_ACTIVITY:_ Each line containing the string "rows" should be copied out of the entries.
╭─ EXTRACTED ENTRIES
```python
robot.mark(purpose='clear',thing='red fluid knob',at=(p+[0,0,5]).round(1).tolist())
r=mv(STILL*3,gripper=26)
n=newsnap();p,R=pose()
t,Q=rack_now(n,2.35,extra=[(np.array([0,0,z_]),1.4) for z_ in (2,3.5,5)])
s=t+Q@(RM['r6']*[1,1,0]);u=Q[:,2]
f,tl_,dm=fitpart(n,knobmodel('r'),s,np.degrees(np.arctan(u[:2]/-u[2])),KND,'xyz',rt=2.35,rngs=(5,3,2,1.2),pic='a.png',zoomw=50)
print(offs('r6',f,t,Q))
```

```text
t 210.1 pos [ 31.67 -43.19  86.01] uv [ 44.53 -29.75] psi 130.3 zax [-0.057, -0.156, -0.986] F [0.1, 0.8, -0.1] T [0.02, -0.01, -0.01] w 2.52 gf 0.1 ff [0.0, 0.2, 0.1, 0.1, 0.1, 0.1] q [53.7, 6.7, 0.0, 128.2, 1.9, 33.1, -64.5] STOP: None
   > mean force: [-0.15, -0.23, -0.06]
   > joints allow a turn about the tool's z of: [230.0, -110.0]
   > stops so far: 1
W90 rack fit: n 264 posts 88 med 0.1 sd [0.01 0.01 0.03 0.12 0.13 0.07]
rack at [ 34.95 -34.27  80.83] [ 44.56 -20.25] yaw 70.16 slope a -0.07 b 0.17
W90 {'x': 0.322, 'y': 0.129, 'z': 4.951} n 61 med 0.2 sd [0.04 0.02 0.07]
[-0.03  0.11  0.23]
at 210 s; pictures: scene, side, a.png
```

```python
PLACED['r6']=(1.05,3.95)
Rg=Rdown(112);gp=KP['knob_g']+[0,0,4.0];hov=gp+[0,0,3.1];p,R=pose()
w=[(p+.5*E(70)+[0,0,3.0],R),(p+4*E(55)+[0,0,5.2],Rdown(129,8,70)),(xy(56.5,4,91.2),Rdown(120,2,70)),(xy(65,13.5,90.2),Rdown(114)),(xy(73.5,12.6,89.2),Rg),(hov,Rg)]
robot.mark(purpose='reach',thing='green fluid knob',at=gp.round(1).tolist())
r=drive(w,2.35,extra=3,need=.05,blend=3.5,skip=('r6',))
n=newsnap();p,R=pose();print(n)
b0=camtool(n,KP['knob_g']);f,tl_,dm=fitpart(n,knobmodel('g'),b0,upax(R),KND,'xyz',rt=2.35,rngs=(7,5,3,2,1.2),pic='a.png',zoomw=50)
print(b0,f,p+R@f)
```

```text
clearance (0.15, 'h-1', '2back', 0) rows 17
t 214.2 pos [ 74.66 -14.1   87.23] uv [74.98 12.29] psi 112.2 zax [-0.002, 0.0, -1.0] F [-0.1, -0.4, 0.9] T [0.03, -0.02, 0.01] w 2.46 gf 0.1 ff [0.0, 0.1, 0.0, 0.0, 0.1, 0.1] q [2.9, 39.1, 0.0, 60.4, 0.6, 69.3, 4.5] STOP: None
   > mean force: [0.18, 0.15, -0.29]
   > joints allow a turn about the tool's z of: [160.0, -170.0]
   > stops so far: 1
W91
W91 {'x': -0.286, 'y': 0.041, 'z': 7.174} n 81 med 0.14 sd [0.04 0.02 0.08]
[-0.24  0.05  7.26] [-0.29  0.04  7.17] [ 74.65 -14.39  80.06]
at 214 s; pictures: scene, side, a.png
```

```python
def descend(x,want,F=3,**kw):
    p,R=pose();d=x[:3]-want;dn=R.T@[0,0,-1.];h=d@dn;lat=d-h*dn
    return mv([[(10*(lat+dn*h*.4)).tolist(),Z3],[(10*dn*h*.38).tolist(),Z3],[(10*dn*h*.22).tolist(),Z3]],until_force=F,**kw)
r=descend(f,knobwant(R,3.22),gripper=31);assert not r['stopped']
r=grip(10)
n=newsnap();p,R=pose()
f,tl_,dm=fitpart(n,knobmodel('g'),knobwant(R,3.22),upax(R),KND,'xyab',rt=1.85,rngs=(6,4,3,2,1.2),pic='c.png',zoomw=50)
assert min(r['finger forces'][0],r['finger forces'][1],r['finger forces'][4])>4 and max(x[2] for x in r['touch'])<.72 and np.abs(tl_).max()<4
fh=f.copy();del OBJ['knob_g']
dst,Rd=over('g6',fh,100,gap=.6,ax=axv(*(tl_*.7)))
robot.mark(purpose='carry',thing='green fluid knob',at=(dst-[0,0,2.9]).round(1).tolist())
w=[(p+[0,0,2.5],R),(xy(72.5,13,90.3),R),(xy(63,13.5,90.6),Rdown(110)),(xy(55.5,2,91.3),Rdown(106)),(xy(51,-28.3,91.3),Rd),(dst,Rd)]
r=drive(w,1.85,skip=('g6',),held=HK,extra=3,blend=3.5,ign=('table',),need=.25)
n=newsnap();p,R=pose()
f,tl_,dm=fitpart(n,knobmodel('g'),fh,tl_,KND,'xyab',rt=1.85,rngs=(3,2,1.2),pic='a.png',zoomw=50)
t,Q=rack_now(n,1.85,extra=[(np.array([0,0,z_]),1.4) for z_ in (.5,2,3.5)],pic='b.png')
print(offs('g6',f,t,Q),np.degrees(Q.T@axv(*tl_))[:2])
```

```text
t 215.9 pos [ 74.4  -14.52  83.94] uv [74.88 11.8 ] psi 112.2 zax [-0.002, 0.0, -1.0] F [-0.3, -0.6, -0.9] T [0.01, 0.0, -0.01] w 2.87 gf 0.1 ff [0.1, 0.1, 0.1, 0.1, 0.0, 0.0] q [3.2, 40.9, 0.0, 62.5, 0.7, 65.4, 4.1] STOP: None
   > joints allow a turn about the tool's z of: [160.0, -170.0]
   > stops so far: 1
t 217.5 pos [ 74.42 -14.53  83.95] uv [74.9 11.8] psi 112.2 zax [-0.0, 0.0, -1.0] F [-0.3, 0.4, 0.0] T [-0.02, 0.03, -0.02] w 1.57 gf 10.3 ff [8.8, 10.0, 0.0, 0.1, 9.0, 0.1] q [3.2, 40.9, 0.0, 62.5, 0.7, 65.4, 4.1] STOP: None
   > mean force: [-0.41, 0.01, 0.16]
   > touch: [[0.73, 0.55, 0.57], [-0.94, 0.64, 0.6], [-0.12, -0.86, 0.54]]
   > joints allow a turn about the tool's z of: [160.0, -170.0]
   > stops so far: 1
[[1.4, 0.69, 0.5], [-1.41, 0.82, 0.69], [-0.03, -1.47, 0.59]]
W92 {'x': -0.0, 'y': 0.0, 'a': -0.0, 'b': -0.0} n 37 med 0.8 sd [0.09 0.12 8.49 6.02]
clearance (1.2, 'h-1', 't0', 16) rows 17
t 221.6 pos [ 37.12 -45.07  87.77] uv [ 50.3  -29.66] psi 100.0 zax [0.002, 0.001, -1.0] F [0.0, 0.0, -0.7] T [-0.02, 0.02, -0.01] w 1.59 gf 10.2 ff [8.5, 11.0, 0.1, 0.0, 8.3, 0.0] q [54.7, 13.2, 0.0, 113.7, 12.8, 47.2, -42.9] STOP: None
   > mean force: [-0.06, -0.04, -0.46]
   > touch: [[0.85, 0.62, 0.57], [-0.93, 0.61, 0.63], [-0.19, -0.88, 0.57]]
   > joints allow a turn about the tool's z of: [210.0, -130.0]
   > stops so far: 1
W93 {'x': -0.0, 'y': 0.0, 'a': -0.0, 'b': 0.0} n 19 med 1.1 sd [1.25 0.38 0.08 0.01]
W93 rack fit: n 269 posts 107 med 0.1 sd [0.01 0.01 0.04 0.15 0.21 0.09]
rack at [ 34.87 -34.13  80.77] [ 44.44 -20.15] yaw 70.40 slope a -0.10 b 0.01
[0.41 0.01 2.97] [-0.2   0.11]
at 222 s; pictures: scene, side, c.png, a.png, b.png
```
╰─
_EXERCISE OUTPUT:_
clearance (0.15, 'h-1', '2back', 0) rows 17
clearance (1.2, 'h-1', 't0', 16) rows 17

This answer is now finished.